What do they know that I don’t? he wondered.

“You’d best go below and get some sleep, young Jack,” Ghost said. “You’ve only a few hours before you need to begin preparing breakfast. And you don’t want to see this crew if they’re not fed properly. They’re absolutely ravenous.”

The captain’s eyes lit up with some private amusement and he turned away, watching his crew at work. Jack had given him the intellectual stimulation he wanted, and now he was dismissed. It was frustrating—he’d wanted to reason with Ghost to put the Umatilla prisoners ashore the next time the ship made port, him included. But the opportunity had not arisen. Ghost’s philosophy made clear that no logic would convince him to release them unless there was some benefit to himself. Jack had to figure out a way to persuade Ghost that it was in his best interests to set them free.

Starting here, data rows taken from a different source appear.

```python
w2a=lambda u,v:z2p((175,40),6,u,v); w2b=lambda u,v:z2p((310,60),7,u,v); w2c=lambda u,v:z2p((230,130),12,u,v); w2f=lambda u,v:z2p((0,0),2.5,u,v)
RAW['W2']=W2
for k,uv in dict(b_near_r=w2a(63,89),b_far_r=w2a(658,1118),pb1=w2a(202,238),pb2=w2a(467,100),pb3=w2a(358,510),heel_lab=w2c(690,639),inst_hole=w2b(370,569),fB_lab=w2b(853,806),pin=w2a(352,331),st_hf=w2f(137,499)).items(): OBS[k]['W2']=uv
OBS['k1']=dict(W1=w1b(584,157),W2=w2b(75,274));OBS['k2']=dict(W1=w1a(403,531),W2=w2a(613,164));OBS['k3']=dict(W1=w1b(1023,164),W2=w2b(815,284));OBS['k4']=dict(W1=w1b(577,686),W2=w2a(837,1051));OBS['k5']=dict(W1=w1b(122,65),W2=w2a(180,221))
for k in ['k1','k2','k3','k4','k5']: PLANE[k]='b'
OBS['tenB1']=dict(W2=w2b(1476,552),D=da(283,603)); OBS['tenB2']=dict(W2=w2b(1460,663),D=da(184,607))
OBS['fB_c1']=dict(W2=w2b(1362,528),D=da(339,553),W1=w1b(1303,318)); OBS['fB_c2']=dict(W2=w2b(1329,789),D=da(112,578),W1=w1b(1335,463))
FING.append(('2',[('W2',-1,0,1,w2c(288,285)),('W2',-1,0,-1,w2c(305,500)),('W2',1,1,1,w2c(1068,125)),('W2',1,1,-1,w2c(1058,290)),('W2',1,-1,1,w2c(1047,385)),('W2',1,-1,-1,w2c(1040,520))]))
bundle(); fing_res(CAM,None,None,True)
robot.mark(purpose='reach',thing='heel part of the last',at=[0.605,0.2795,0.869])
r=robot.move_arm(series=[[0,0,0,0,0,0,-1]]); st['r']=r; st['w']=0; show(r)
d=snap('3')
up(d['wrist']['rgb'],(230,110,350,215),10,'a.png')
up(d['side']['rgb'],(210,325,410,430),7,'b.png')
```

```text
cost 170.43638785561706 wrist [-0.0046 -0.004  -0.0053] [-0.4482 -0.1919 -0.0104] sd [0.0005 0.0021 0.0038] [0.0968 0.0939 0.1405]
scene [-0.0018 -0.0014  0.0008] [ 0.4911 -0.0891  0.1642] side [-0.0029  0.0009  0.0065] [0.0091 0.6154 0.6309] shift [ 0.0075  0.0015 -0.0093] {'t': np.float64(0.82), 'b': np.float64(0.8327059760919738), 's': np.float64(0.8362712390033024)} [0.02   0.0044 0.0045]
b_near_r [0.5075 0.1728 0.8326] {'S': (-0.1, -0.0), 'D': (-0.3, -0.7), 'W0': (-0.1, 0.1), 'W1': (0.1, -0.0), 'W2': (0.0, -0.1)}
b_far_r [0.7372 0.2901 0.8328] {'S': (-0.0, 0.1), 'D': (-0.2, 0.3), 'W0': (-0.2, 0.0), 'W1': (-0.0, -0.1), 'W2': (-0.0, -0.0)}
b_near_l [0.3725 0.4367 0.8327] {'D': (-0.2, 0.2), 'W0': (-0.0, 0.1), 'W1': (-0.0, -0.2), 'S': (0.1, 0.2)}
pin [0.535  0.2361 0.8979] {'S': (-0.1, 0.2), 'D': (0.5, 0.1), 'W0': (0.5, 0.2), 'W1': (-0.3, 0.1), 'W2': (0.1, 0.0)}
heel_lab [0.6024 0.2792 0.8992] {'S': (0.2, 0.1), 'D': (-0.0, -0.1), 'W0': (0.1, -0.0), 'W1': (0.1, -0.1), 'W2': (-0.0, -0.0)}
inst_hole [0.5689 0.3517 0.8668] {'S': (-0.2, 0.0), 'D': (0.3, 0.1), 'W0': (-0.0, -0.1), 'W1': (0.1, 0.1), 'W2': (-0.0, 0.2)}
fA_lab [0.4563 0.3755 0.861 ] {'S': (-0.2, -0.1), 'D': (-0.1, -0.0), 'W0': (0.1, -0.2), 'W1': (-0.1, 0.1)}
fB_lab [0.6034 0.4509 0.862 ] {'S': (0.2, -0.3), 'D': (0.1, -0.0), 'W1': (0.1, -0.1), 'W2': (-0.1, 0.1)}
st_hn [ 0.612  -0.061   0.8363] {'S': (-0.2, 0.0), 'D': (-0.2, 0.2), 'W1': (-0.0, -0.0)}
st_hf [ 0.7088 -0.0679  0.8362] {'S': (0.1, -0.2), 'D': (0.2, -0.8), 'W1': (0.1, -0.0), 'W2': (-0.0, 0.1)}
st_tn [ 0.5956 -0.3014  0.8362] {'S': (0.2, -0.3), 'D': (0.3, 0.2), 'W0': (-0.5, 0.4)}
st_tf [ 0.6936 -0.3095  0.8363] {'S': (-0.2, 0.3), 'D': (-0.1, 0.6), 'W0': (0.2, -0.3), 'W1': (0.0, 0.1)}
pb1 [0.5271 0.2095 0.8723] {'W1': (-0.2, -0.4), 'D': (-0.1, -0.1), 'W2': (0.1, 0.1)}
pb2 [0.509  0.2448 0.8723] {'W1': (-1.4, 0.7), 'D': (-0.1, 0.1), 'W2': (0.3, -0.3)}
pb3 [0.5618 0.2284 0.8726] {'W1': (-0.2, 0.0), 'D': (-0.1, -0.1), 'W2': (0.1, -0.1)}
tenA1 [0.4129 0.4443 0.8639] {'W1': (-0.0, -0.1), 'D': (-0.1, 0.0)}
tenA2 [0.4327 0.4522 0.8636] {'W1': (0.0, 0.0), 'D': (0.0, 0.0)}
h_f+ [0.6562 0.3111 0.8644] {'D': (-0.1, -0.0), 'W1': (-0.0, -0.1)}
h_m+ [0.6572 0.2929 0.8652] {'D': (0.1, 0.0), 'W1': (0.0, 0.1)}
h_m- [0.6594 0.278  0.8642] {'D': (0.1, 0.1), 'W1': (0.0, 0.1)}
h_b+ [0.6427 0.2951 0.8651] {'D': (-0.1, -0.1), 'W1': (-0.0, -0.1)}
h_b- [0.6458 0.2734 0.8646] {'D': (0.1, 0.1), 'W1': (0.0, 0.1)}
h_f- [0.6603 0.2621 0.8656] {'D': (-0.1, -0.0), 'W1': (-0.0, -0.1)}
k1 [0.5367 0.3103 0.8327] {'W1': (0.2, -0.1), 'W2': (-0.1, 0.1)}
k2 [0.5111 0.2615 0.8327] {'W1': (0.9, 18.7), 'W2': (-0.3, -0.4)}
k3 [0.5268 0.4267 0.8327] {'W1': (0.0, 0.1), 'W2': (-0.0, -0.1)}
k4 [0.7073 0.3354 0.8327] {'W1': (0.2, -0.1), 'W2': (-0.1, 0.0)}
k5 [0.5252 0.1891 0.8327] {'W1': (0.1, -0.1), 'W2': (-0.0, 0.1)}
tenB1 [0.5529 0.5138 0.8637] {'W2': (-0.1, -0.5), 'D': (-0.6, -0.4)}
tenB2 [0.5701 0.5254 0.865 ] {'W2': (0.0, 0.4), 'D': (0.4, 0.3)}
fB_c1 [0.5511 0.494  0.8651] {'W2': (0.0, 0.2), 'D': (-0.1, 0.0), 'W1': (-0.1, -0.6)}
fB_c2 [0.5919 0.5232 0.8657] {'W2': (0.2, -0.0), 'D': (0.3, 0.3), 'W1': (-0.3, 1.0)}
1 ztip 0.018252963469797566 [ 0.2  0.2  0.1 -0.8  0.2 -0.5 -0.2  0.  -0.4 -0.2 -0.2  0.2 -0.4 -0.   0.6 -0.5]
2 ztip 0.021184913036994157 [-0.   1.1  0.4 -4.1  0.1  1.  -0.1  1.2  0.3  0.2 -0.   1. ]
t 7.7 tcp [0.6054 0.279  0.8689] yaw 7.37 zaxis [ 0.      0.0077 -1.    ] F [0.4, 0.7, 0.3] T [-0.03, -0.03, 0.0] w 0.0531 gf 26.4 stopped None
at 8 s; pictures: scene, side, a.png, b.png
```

He was beginning to think that escape would never be easy. For now, he needed rest. There’s time yet, he thought. Days, at least, before we make port anywhere.

He would think of something.

The fight broke out shortly after breakfast. The whole crew saw it start—heard shouting as the fat Demetrius dressed someone down for his sloppy reefing of the mizzen sail—and coming up from the galley, Jack turned aft to see what it was about. The sight of Finn brought him up short, and he stared in astonishment at the man.